Keep catch-all when...

  • You're sending to a warm B2B audience where the recipient gave you their work address in person, at a conference, or through a paid platform. The catch-all is almost certainly a legitimate corporate mailbox, and dropping it removes real recipients.
  • The domain is one you trust from past experience. Some Fortune 500 companies and most consulting firms run catch-all SMTP. Sending to verified-employee addresses at those domains is normal.
  • The campaign is a transactional or follow-up message to someone who explicitly requested it (order confirmation, demo follow-up). Bounce rate on these is moot since you would be sending anyway.

Drop catch-all when...

  • You're running cold outreach to a purchased or scraped list. Catch-all bounce rates can hit 30 to 50% on cold lists because the address might be a guess that no real human reads.
  • Sender reputation is already shaky. If your domain is rebuilding deliverability after a previous bounce-rate incident, every percentage point of bounce matters. Drop catch-all for the recovery period.
  • You're sending a B2C consumer marketing campaign. Most consumer mail providers (Gmail, Yahoo, Outlook.com) are not catch-all. A catch-all in a B2C list is unusual and probably worth investigating before sending.

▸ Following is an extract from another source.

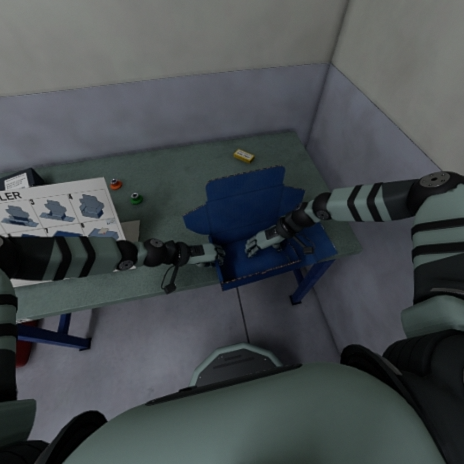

The compromise: isolate catch-all in a separate send

A common pattern is to put catch-all addresses in their own segment and send to them on a separate schedule with tight monitoring. If bounce rate on that segment goes over your threshold, suppress automatically. Most ESPs let you trigger suppression rules per-segment, and this keeps the safe segment from inheriting any deliverability damage if the catch-all batch goes badly.

Expected bounce-rate numbers

From the data we see across customers running Valid Email Checker pre-campaign:

AudienceCatch-all bounce rate
Warm B2B (your own form signups)5 to 10%
Lukewarm B2B (downloaded list members)10 to 20%
Cold B2B (purchased lists)25 to 50%
Consumer (any source)Highly variable, treat with caution

For the deep mechanics on how the engine detects catch-all in the first place, read how does VEC detect catch-all domains in real-time and the long-form catch-all emails complete guide.

Spamtraps hide in catch-all
Some spam-trap operators run catch-all domains intentionally — every address resolves and looks deliverable. The only protection is to not send blind to catch-all domains you do not know. Drop, or warm up the recipient through some other channel first.